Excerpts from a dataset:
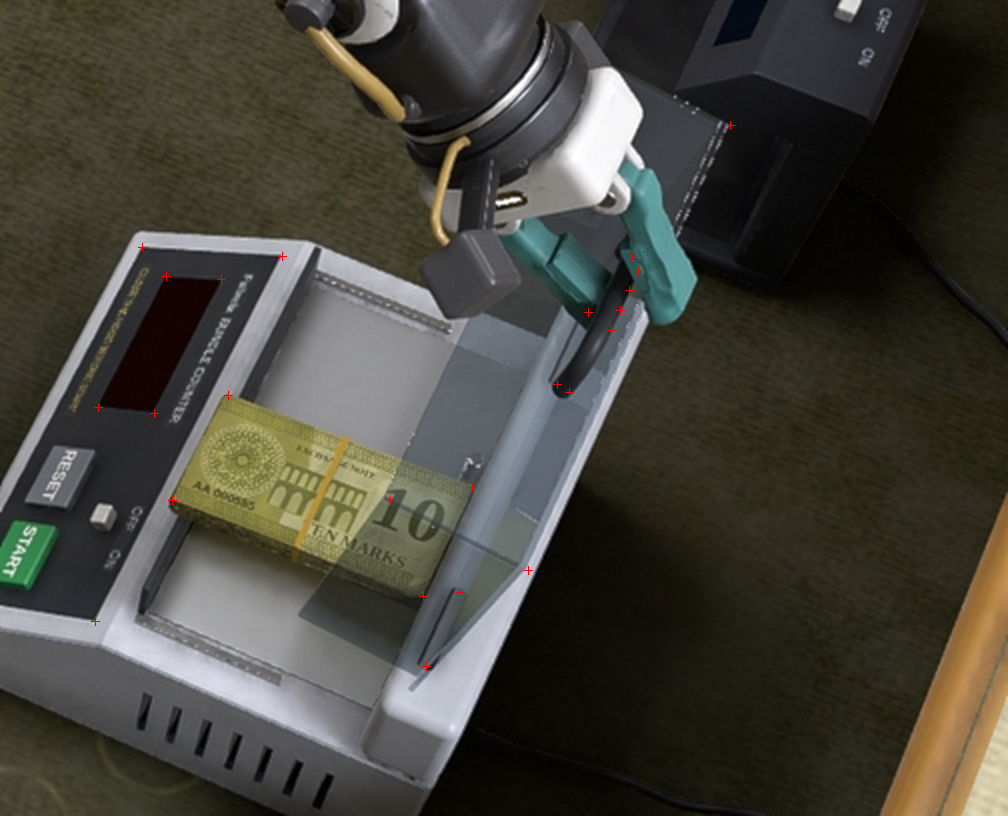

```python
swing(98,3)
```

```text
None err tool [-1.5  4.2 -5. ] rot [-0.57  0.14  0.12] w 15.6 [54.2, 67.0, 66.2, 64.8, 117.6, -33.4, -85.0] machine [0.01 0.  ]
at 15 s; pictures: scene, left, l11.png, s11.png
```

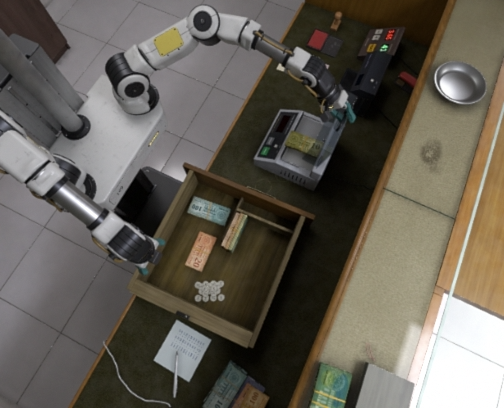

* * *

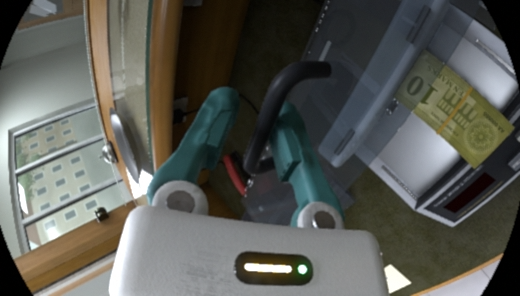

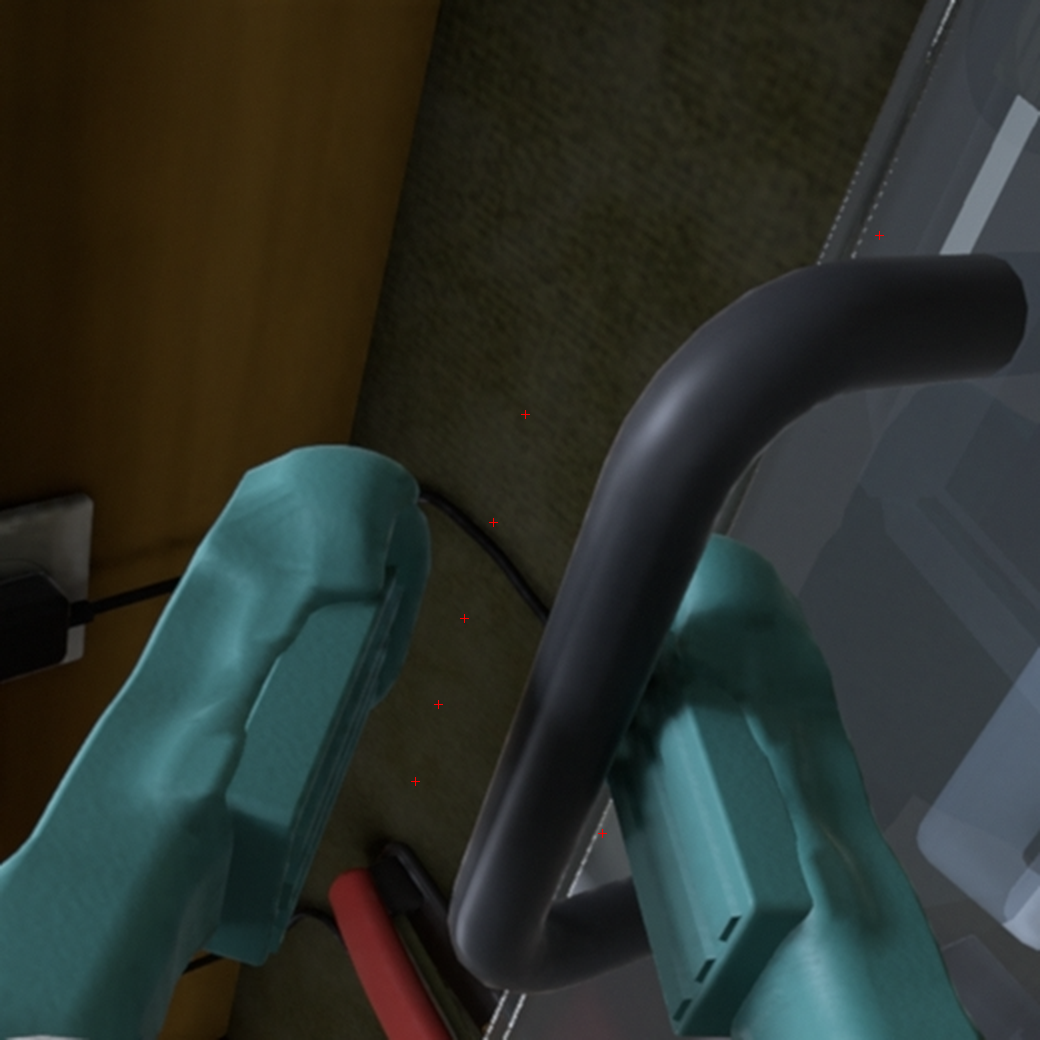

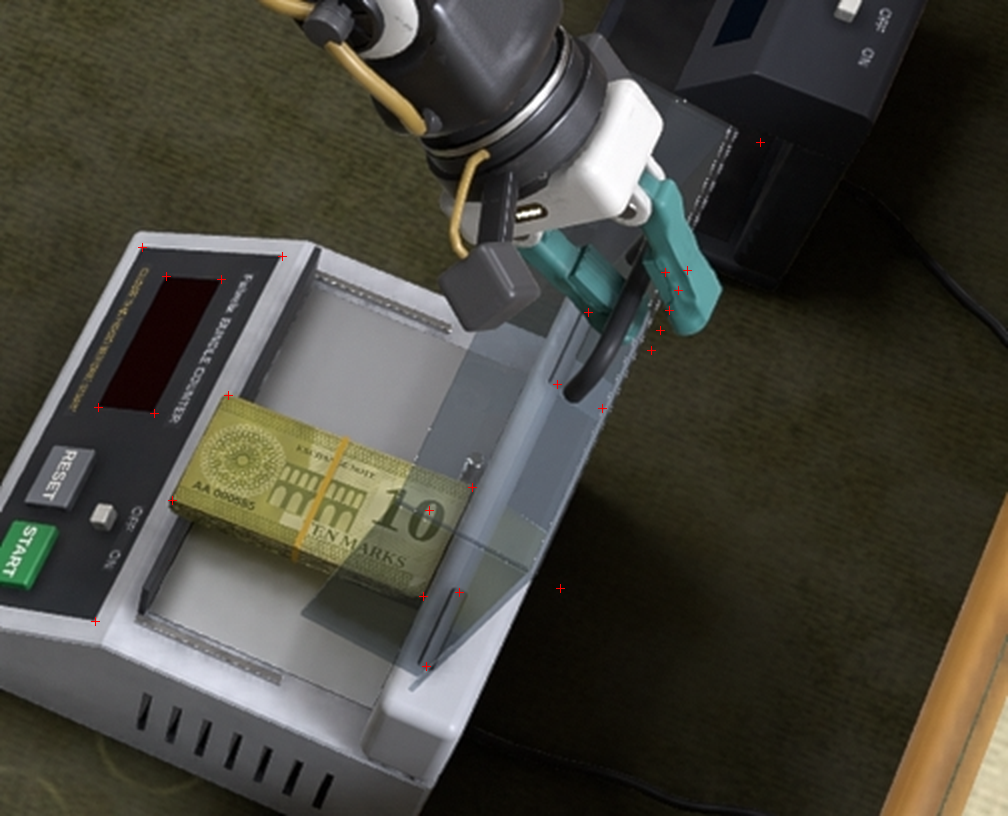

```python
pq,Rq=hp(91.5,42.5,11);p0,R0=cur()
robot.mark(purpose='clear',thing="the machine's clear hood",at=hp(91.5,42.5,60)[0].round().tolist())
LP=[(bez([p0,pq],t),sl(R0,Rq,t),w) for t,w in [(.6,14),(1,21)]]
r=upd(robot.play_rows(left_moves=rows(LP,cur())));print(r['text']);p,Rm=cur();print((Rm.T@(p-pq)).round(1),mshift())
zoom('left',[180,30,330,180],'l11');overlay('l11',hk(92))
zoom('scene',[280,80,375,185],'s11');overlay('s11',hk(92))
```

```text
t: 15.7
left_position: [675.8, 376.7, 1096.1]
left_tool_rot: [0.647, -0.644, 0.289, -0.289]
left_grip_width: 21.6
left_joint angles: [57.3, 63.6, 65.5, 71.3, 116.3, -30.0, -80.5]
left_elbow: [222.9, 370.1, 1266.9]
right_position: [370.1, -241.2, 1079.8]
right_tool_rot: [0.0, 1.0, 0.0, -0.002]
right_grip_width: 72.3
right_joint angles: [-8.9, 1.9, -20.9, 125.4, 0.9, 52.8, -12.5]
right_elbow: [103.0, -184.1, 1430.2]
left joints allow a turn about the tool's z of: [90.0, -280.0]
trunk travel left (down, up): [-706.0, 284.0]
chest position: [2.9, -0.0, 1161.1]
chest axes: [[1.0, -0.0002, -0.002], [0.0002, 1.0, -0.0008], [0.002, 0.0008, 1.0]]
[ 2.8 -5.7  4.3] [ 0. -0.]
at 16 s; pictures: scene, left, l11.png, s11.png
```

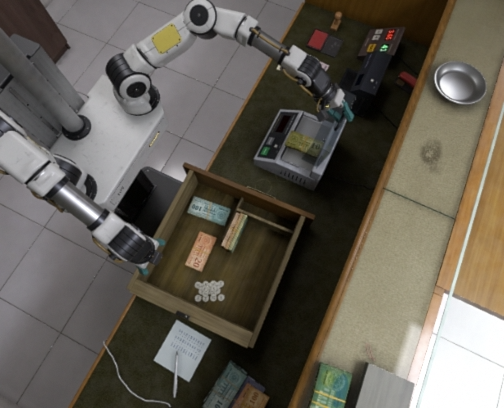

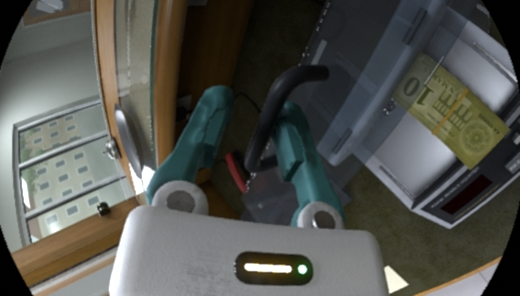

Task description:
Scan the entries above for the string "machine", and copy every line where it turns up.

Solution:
None err tool [-1.5  4.2 -5. ] rot [-0.57  0.14  0.12] w 15.6 [54.2, 67.0, 66.2, 64.8, 117.6, -33.4, -85.0] machine [0.01 0.  ]
robot.mark(purpose='clear',thing="the machine's clear hood",at=hp(91.5,42.5,60)[0].round().tolist())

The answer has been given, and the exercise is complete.